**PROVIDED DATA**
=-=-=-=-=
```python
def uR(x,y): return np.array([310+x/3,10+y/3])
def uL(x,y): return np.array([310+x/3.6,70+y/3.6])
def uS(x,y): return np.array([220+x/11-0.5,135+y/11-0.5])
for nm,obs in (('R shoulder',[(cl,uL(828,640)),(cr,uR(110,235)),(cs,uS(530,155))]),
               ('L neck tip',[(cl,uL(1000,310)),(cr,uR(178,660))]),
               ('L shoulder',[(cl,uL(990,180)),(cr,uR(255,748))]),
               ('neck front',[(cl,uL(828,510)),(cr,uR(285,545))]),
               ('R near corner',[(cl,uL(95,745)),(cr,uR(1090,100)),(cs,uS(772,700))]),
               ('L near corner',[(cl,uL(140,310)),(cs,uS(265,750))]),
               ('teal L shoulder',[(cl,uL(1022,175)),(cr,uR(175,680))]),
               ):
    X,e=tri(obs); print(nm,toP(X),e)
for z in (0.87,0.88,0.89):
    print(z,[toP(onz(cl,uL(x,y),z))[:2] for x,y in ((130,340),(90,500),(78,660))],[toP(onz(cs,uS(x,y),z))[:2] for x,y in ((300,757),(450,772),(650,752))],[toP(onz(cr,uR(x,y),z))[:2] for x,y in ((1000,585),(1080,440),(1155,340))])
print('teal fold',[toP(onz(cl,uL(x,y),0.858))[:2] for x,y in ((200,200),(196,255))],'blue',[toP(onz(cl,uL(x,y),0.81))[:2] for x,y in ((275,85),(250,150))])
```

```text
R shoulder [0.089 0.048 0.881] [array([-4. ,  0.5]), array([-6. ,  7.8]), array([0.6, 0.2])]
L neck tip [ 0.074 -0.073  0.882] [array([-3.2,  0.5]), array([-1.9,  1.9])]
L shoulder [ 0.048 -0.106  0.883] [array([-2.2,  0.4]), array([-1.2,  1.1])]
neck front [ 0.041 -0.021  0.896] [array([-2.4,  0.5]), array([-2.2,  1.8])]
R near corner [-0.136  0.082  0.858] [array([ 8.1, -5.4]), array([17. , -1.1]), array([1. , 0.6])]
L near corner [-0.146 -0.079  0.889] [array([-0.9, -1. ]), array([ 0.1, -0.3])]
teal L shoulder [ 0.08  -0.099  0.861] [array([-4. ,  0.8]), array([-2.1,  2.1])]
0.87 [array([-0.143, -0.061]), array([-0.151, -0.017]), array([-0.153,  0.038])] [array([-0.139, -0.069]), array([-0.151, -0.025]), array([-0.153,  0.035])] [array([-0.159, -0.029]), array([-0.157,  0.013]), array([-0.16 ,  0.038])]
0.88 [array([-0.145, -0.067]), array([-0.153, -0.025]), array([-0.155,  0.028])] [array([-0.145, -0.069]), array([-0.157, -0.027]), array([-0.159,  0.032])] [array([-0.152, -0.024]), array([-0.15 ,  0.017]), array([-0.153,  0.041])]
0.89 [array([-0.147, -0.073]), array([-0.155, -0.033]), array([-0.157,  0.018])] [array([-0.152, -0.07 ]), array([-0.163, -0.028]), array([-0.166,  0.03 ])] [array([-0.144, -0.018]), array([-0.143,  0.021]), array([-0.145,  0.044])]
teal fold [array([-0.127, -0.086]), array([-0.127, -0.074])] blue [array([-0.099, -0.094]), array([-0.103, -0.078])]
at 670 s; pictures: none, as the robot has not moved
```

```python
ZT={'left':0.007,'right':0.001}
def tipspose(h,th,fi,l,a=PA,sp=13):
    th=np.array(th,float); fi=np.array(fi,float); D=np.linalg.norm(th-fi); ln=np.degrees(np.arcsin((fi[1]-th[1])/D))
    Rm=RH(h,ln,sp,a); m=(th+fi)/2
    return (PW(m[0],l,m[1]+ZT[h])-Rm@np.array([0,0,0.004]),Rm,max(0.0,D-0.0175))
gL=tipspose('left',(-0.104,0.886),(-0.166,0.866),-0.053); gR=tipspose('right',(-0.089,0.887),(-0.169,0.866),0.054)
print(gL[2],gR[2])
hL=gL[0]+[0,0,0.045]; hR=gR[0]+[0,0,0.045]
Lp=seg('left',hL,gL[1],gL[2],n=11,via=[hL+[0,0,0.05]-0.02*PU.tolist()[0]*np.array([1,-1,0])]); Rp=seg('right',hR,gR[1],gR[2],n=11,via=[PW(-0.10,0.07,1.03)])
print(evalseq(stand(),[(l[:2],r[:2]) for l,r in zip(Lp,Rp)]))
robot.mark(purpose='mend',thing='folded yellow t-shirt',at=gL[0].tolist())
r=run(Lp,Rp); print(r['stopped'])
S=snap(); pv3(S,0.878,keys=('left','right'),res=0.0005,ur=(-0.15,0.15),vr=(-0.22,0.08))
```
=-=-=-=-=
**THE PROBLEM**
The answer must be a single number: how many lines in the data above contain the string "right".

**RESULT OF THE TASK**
4